Затем, взяв свою трубку и спрятав ее в складки халата, он ушел прочь.
Много часов, как показалось Иден, проплакала она на кушетке Стефана, прежде чем Абдул осторожно дотронулся до ее плеча и сообщил, что эмир желает говорить с ней.
— Он обещает ради Стефана дать вам сопровождение, чтобы обеспечить безопасную дорогу куда вы пожелаете.
Совершенно разбитая и опустошенная, она тяжело поднялась и безвольно последовала за юношей.
Эмир был один в небольшой комнате, примыкавшей к залу. В глазах его уже не было прежнего блеска, его обращение было доброжелательным.
— Госпожа, вы испытали здесь ужасное горе, и мне жаль, что Стефан тому причиной. Теперь вы знаете, что должны уехать... но есть еще одно, что вам надо знать. Я не стану этого утаивать. Стефан не понимает, что уже слишком долго он злоупотребляет наркотиком. Опиум убивает его. Он умрет... очень скоро... не позже, чем через год.
Его спокойный тон был нестерпим. Иден поняла, что превращается в чудовище мщения — ногти ее стали когтями, чтобы выцарапать ему глаза. Она закричала:
— Вы один всему виной!
Его кровь брызнула ей на руки. Не переставая кричать, она рванулась за его кинжалом, но он перехватил ее руку своей железной хваткой, как и в прошлый раз, и покачал головой, мрачно улыбаясь.
— Нет-нет, госпожа. Вы не должны разлучать его со мной. Если вы сделаете это, он умрет еще быстрее, поверьте.
Он отпустил ее со вздохом, больше напоминавшим рычание, и она распростерлась у его ног, побежденная. Он больше не заговорил, и она услышала, как мягкими, кошачьими шагами он вышел из комнаты.
Ей ничего не оставалось, кроме как вновь отправиться в путь с отрядом вооруженных людей за спиной. Когда капитан поинтересовался, куда они направляются, она поначалу не знала, что ответить. Ее дорога так долго лежала в одном направлении — к этому ужасному месту, — что теперь она вряд ли могла определенно сказать, куда двигаться дальше.
Наконец она ответила:
— Мы едем в Яффу.
Ей следовало примириться с Беренгарией, прежде чем... Прежде чем? Отправиться домой в Хоукхест, сидеть перед очагом и глядеть на отблески пламени, как раньше, пока смерть не принесет ей избавление? Это невозможно вынести.
Проезжая по узкой мощеной тропе между скал, она подумала о Тристане. Хотя его любовь оставалась в ее сердце, ибо ничто, даже глубокая скорбь, не могла вытеснить ее оттуда, она не вспоминала о нем, пока оставалась в Куал'а Зайдун. Что же будет теперь с ними? — устало подумала она. Однажды она перестанет быть замужней женщиной... но смогут ли они принять свободу, добытую такой ценой? Она не могла даже задаваться этим вопросом, не в силах думать о будущем. Сердце ее было все еще переполнено болью утраты, и разум не оправился от потрясения.

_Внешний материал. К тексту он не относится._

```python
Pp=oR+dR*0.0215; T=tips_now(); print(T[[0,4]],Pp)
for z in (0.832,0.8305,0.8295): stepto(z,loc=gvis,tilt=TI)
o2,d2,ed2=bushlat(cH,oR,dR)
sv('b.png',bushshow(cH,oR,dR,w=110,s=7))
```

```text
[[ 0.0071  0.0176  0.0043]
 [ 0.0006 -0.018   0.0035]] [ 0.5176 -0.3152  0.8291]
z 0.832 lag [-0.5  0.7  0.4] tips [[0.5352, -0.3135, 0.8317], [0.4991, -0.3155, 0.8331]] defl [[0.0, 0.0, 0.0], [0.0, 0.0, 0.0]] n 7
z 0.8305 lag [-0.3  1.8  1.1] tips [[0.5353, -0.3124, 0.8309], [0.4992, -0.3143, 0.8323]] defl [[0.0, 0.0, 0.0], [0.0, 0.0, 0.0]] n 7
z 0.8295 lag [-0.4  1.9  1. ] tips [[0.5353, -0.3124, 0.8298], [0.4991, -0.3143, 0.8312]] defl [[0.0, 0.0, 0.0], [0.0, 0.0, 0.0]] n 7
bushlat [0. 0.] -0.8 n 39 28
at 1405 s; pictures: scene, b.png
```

Она не заговорила с сарацинским капитаном, снаряженным как для битвы, который тихо ехал рядом с ней. Обратив печальный взор на тропинку, которая вилась впереди, она пыталась через молитву вновь обрести путь к Богу.
Глава 16
МАСИЯФ
Возможно, характер задания был не по душе сопровождавшим Иден солдатам, сделав их медлительными и невнимательными. Как бы там ни было, они оказались совершенно не готовы к тому, что ждало их в окруженном высокими скалами ущелье, по которому они рассчитывали к вечеру спуститься с гор.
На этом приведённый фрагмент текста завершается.